A questa coppia umana, oltre alla capacità di dominio
su tutti gli esseri viventi che Dio ha creato (cf 1,26), questi dà in
cibo "ogni erba che produce seme e che è su tutta la terra, e ogni
albero fruttifero che produce seme" (1,29). Dio dunque si mette da
parte, decide di non esercitare direttamente la sua signoria sugli
animali, ma ne affida il dominio all’uomo, sua creatura, alla quale
mette a disposizione come cibo ogni forma di vita vegetale.
Tale gratuità emerge con altrettanta chiarezza nel
secondo racconto della creazione, in cui il Signore Dio pianta un
lussureggiante giardino di delizie e vi colloca l’uomo plasmato dal
suolo (cf Gen 2,8-15). Di fronte a questa creatura collocata in mezzo ad
uno splendido giardino in cui non manca niente, Dio constata che
tuttavia c’è una lacuna: "Non è bene che l’uomo sia solo" (2,18) e crea
ogni sorta di animale. Ma - afferma il narratore - "per l’uomo non trovò
un aiuto che gli corrispondesse" (2,20).
A questo punto Dio fa scendere un torpore sull’uomo e
dal suo fianco trae la donna e gliela conduce. Davanti a tale creatura
l’uomo apre per la prima volta la bocca per esplodere nell’esclamazione
stupita ed estasiata: "Questa volta è osso dalle mie ossa, carne dalla
mia carne" (2,23a). L’uomo, dopo aver ricevuto ogni sorta di dono, si
trova davanti questo essere nel quale si riconosce e che costituisce il
dono più sublime che il suo Creatore poteva fargli.
Una promessa gratuita
Così, come la storia del cosmo e dell’umanità
scaturisce dall’atto gratuito del Creatore, anche la storia del popolo
eletto, che è storia di salvezza a favore di tutta l’umanità, comincia
con un atto gratuito del Signore che sceglie un uomo arrivato a un’età
in cui non ci si aspetterebbe più niente dalla vita, per promettergli
una terra tutta sua e una discendenza numerosa (cf Gen 12,1-4; 15,1-19;
17,6-8; 18,10-14).
Quando gli vengono fatte la prima volta tali
promesse, quest’uomo non ha ancora compiuto assolutamente niente di
meritevole, si tratta di doni che gli vengono promessi a motivo di una
decisione libera, del tutto gratuita e incondizionata, come sottolineerà
Paolo nella Lettera ai Romani 4,1-25: ad Abramo gli viene accreditata la
giustizia "indipendentemente dalle opere" (Rm 4,6).

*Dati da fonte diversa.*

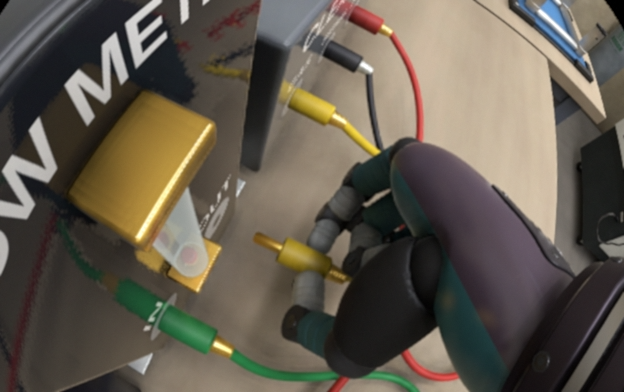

Tale promessa si realizzerà nella storia della
discendenza di Abramo in modo progressivo, fino al momento in cui, di
fronte alla condizione dei figli d’Israele in Egitto, il Signore
dichiara: "Ho osservato la miseria del mio popolo in Egitto e ho udito
il suo grido a causa dei suoi sovrintendenti: conosco le sue sofferenze.
Sono sceso per liberarlo dal potere dell’Egitto e per farlo salire verso
una terra bella e spaziosa, verso una terra dove scorrono latte e miele"
(Es 3,7-8).
Quando il popolo si troverà sulla soglia della terra
promessa, Mosè pronuncerà queste parole: "Il Signore si è legato a voi e
vi ha scelti, non perché siete più numerosi di tutti gli altri popoli –
siete infatti il più piccolo di tutti i popoli - ma perché il Signore vi
ama e perché ha voluto mantenere il giuramento fatto ai vostri padri" (Dt
7,7-8).
La motivazione dell’elezione divina non risiede in
qualche qualità peculiare del popolo d’Israele, ma unicamente nell’amore
del suo Dio, e l’amore non ha altra motivazione se non in se stesso:
"L’amore basta a se stesso; esso è a se stesso merito e ricompensa; io
amo perché amo; amo al fine di amare" (Bernardo di Chiaravalle,
Sermoni sul Cantico dei Cantici, - LXXXIII 4).
L’amore del Signore per Israele sarà sempre
caratterizzato da tale gratuità, come viene costantemente ricordato dai
profeti lungo il corso della sua storia tormentata.
Una presenza gratuita
Nella società umana il rapporto dotato di maggiore
gratuità è quello del padre e della madre nei confronti dei figli.
L’amore paterno- materno normalmente è incondizionato: si ama il proprio
figlio perché è il proprio figlio e basta, e gli si dona tutto senza
pretendere niente in cambio. Tale è la metafora che gli scrittori sacri
utilizzano per parlare dell’amore di Dio verso Israele.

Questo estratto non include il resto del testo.